Efficacy and safety of sofosbuvir/velpatasvir in a real world chronic hepatitis C genotype 3 cohort.

BACKGROUND & AIM Real-world data on sofosbuvir/velpatasvir with and without ribavirin (SOF/VEL ± RBV), particularly among patients with genotype 3 (GT3) decompensated cirrhosis, prior treatment, coinfection and hepatocellular carcinoma (HCC), are scarce. We aimed to assess the efficacy and safety of SOF/VEL ± RBV in a real-world setting that included both community and incarcerated GT3 HCV patients. METHODS We included all GT3 HCV patients treated with SOF/VEL ± RBV in our institution. The primary outcome measure was the overall sustained virological response 12 weeks after treatment (SVR12), reported in both intention-to-treat (ITT) and per-protocol (PP) analyses. The secondary outcome measures were SVR12 stratified by the presence of decompensated cirrhosis, prior treatment, HCC, HIV/HBV co-infection, and the occurrence rate of serious adverse events requiring treatment cessation or hospitalization. RESULTS A total of 779 HCV patients were treated with 12-week of SOF/VEL ± RBV, of which 85% were treated during incarceration. Among the 530 GT3 HCV patients, 31% had liver cirrhosis and 6% were treatment-experienced. The overall SVR12 for GT3 was 98.7% (95% CI: 97.3%, 99.5%) and 99.2% (95% CI: 98.1%, 99.8%), in ITT and PP analysis, respectively.
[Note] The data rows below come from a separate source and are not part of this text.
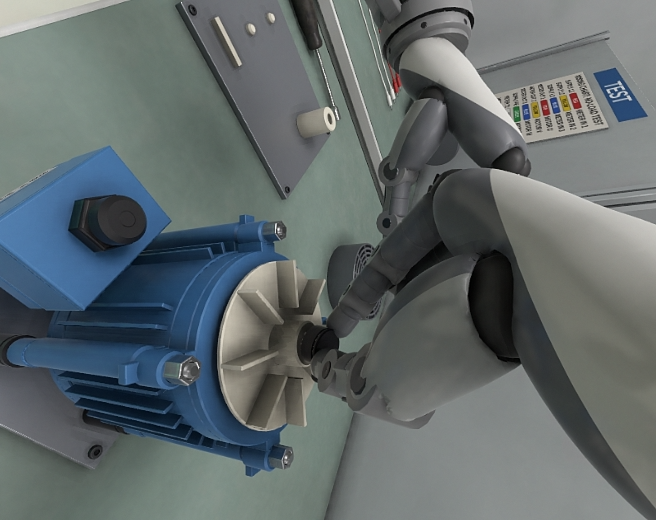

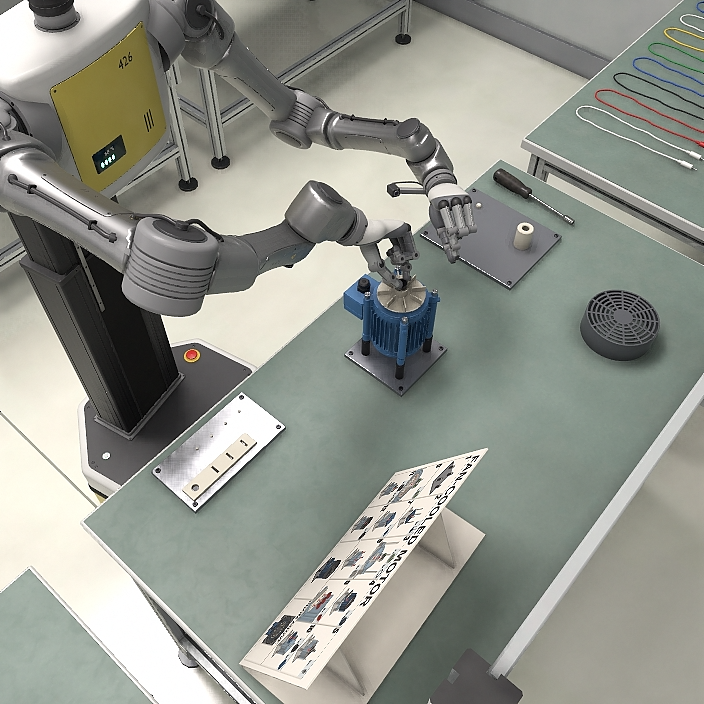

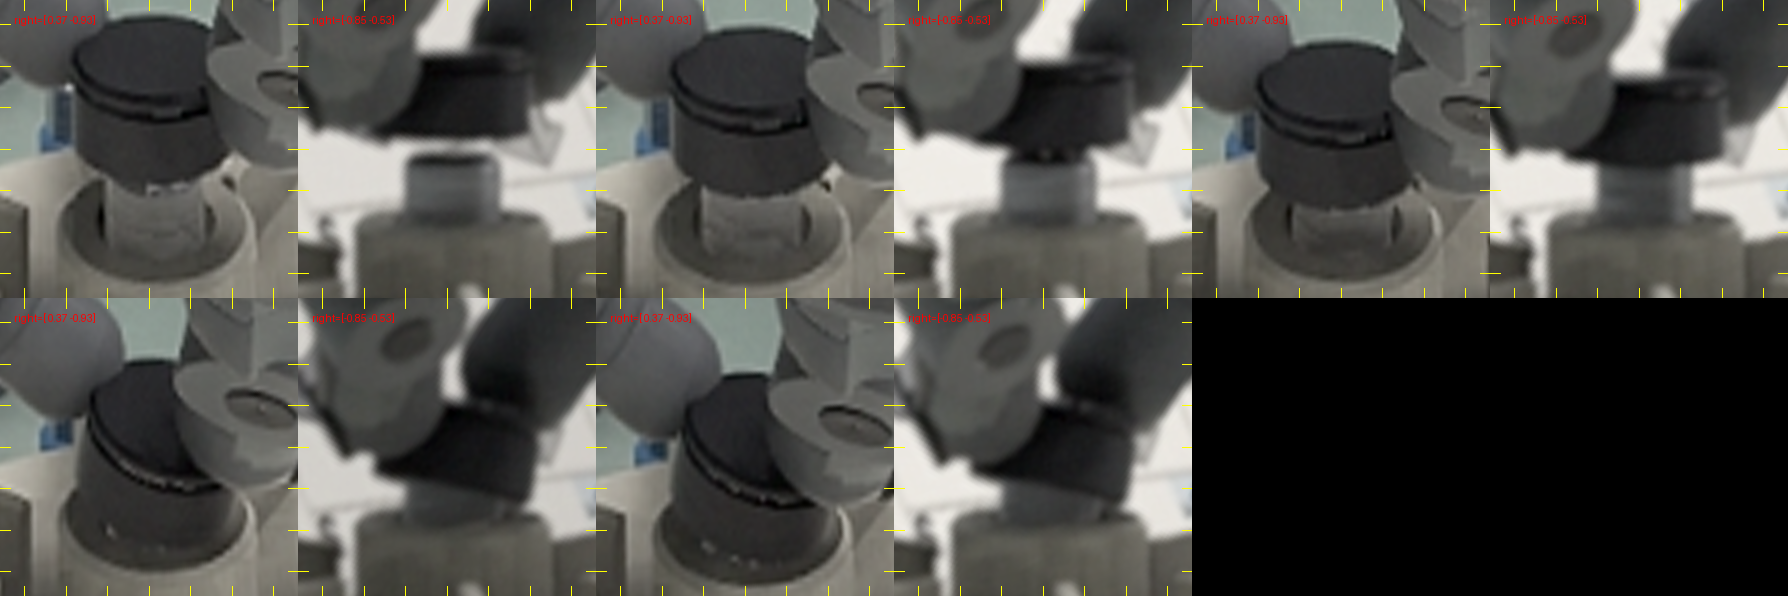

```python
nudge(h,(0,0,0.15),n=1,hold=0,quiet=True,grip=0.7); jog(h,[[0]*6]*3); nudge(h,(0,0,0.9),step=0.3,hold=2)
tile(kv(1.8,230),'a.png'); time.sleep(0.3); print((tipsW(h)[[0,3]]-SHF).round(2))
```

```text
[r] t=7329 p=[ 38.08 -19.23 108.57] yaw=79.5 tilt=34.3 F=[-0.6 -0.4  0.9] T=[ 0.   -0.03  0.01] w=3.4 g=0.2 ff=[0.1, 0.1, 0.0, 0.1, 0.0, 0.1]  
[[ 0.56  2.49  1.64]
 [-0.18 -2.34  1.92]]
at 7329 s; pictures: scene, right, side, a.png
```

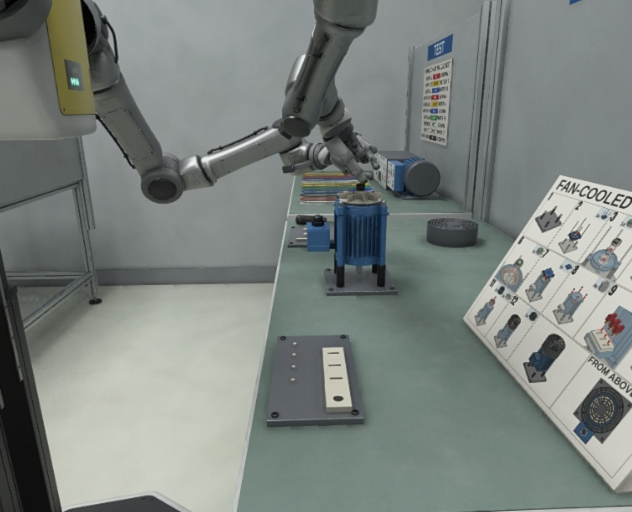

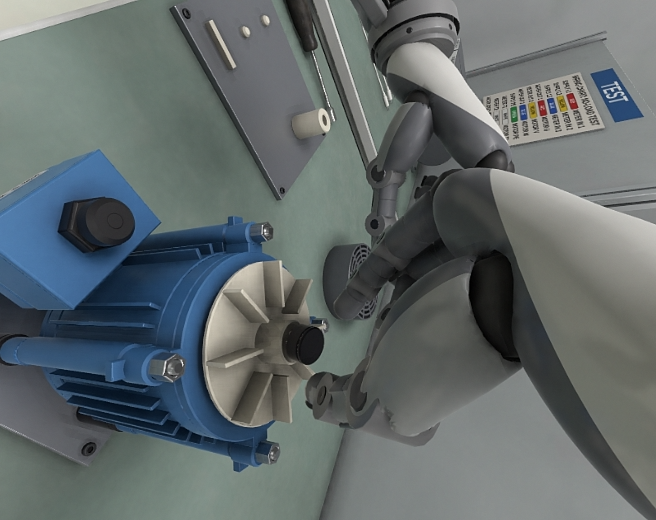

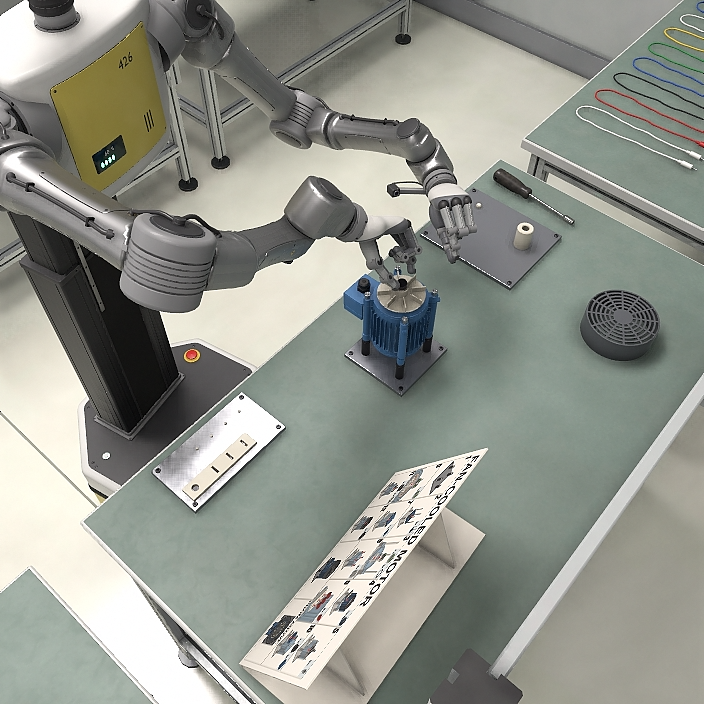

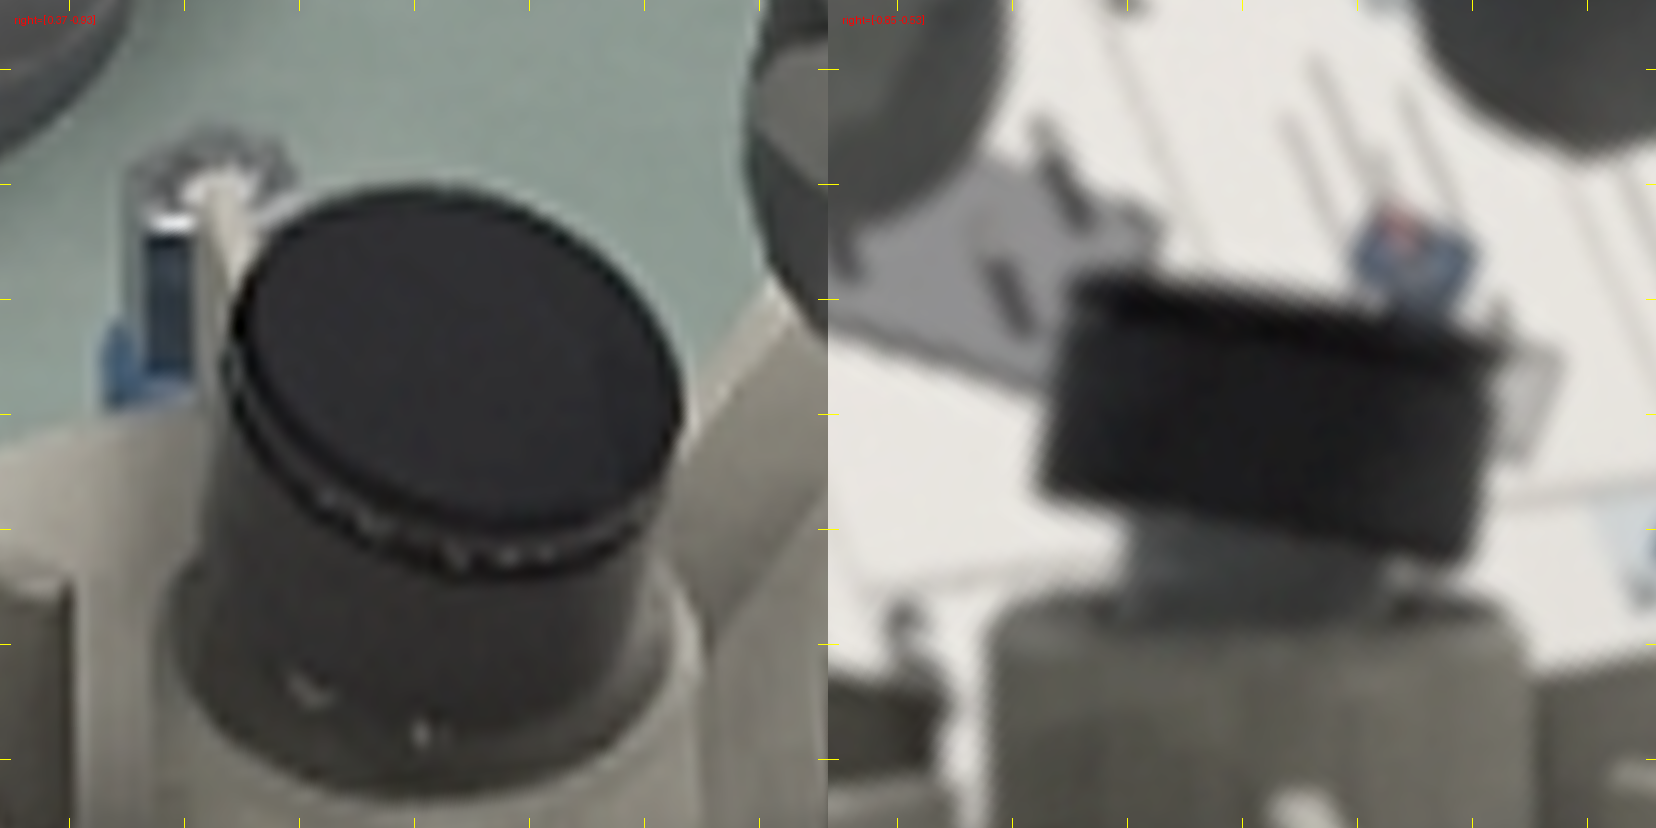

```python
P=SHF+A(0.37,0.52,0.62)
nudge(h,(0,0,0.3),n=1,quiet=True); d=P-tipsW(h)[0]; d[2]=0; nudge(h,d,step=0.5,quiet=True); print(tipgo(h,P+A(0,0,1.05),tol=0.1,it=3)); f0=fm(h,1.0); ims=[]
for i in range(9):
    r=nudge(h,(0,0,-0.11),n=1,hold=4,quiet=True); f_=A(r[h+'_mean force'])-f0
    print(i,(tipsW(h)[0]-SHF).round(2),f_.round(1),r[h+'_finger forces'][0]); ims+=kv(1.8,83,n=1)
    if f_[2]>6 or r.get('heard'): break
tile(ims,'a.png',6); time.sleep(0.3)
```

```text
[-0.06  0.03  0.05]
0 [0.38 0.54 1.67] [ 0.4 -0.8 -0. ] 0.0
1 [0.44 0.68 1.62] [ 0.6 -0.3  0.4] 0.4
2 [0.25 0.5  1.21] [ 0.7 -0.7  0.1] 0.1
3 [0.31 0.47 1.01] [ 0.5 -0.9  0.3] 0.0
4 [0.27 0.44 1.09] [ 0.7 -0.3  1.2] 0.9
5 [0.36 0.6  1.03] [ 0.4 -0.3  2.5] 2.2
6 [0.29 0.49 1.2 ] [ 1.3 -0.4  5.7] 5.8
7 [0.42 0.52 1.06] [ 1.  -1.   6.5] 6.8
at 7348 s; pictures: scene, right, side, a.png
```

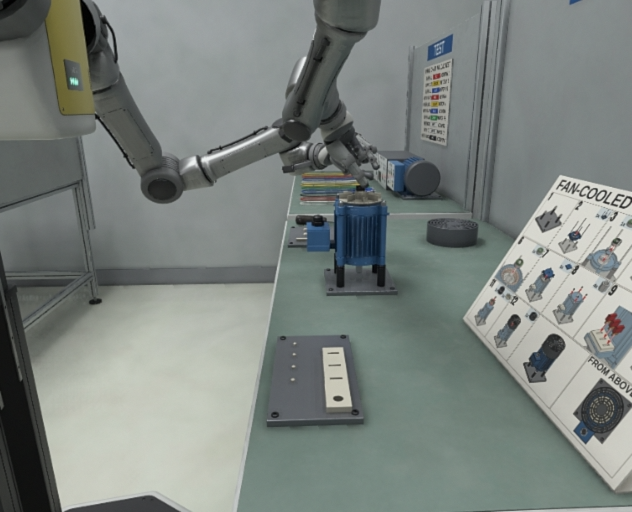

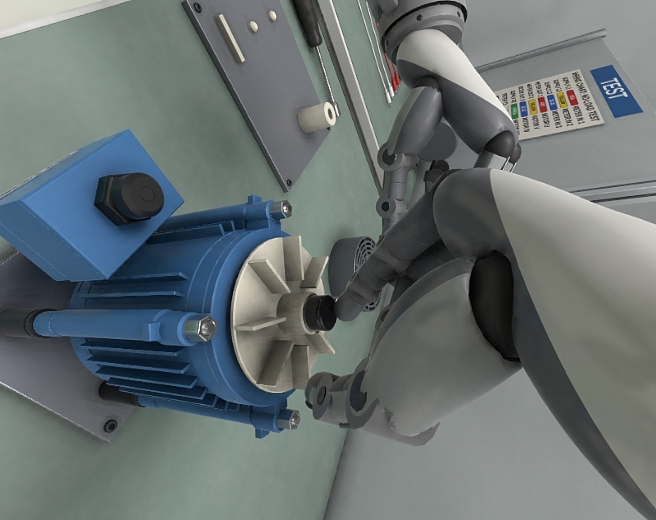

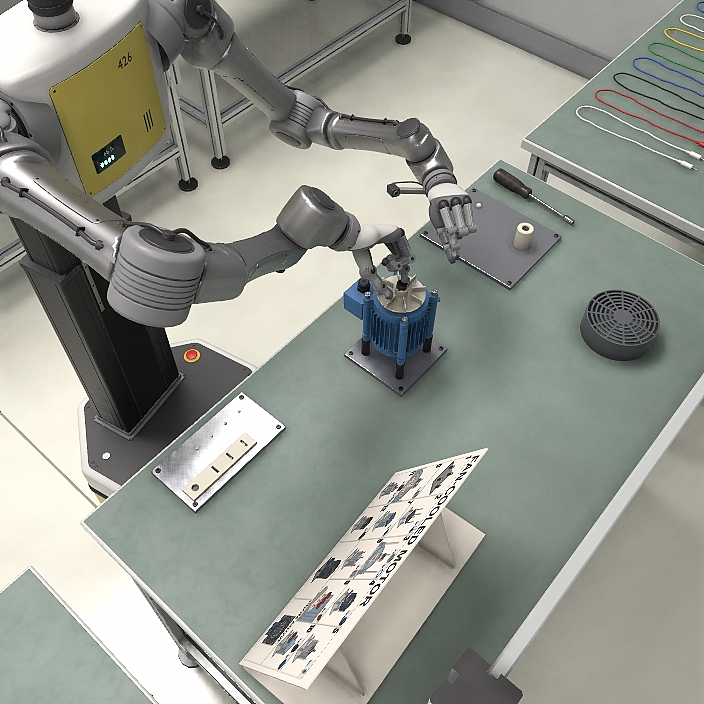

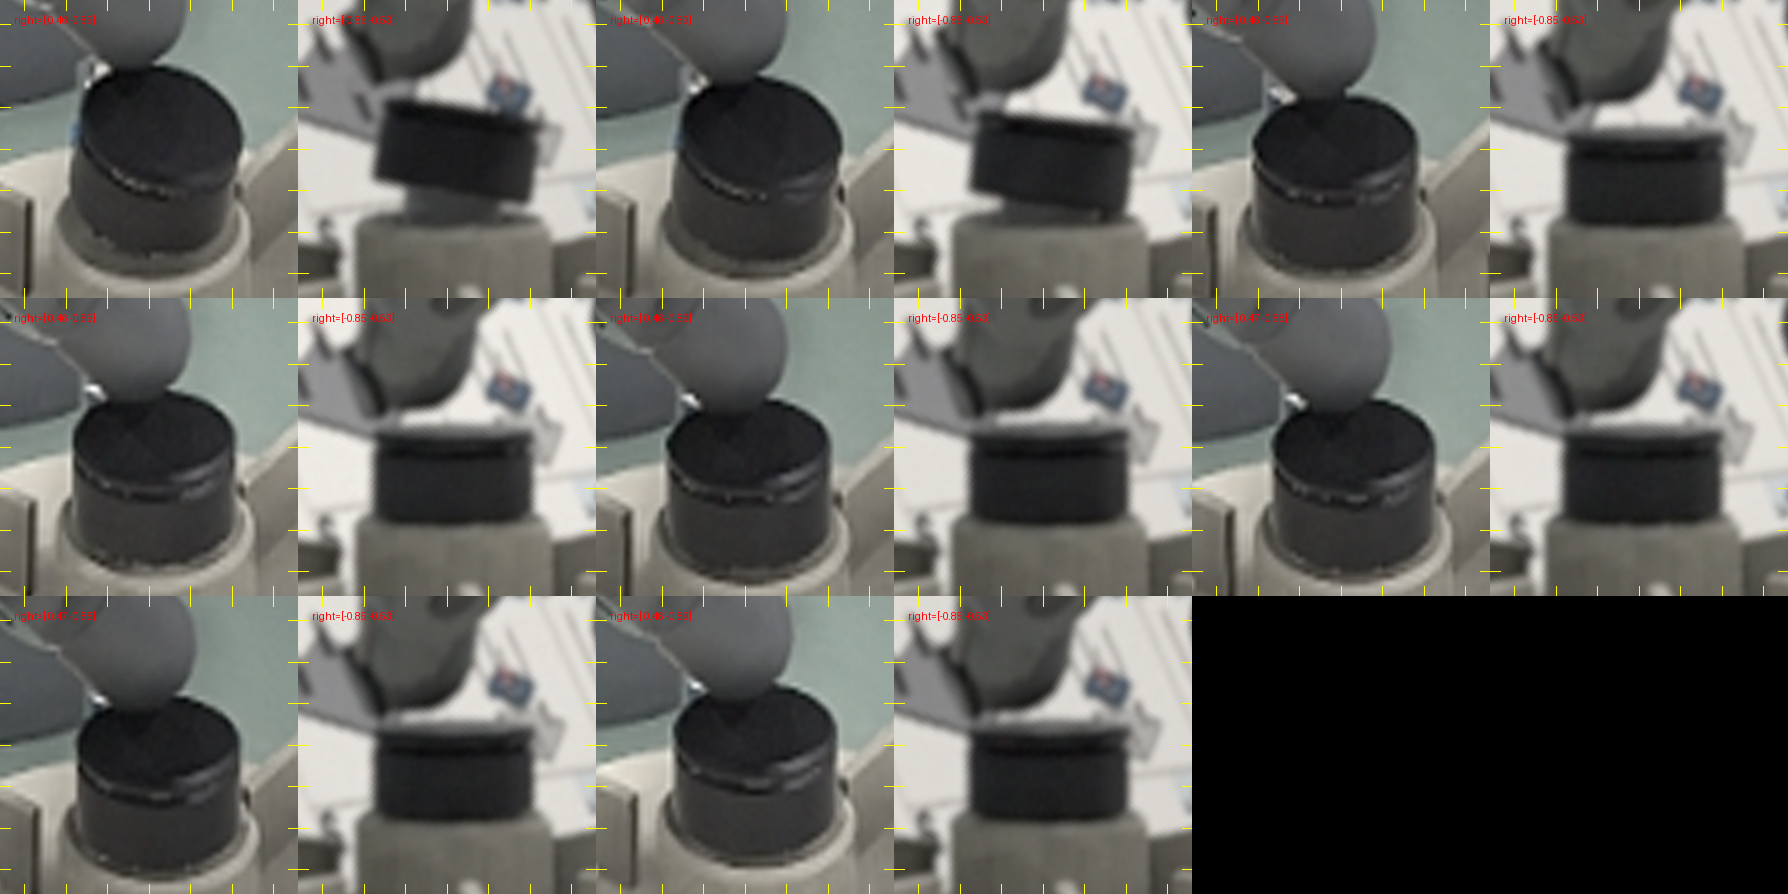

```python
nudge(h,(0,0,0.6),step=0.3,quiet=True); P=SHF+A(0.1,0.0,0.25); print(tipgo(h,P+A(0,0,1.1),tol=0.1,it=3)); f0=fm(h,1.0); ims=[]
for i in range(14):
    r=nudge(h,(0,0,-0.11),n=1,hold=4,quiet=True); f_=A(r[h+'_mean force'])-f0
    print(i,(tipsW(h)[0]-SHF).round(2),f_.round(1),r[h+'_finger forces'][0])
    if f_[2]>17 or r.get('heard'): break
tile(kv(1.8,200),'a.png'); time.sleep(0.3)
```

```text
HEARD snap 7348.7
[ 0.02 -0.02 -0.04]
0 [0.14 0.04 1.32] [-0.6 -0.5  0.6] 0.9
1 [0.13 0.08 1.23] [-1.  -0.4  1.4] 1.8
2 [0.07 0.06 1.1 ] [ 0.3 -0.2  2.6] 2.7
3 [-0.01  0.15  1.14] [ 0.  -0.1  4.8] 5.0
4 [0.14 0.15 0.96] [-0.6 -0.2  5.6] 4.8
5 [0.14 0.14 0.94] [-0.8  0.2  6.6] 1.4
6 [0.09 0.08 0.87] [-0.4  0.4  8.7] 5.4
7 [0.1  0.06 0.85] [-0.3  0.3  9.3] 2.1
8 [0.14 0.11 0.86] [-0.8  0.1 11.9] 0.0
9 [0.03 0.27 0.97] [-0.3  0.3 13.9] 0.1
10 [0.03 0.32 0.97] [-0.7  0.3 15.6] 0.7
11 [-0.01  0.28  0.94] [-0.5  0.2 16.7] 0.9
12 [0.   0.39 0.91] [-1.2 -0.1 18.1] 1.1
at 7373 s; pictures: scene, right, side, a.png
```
High SVR12 was also seen in ITT analysis among GT3 HCV patients with decompensated cirrhosis (88%), prior treatment (100%), HCC (100%) and HIV/HBV coinfection (100%). Apart from 1 patient who developed myositis, no other serious adverse events were observed. CONCLUSION SOF/VEL ± RBV is a safe and efficacious treatment option for GT3 HCV patients in a real-world setting. SOF/VEL with RBV may be considered for decompensated GT3 HCV patients.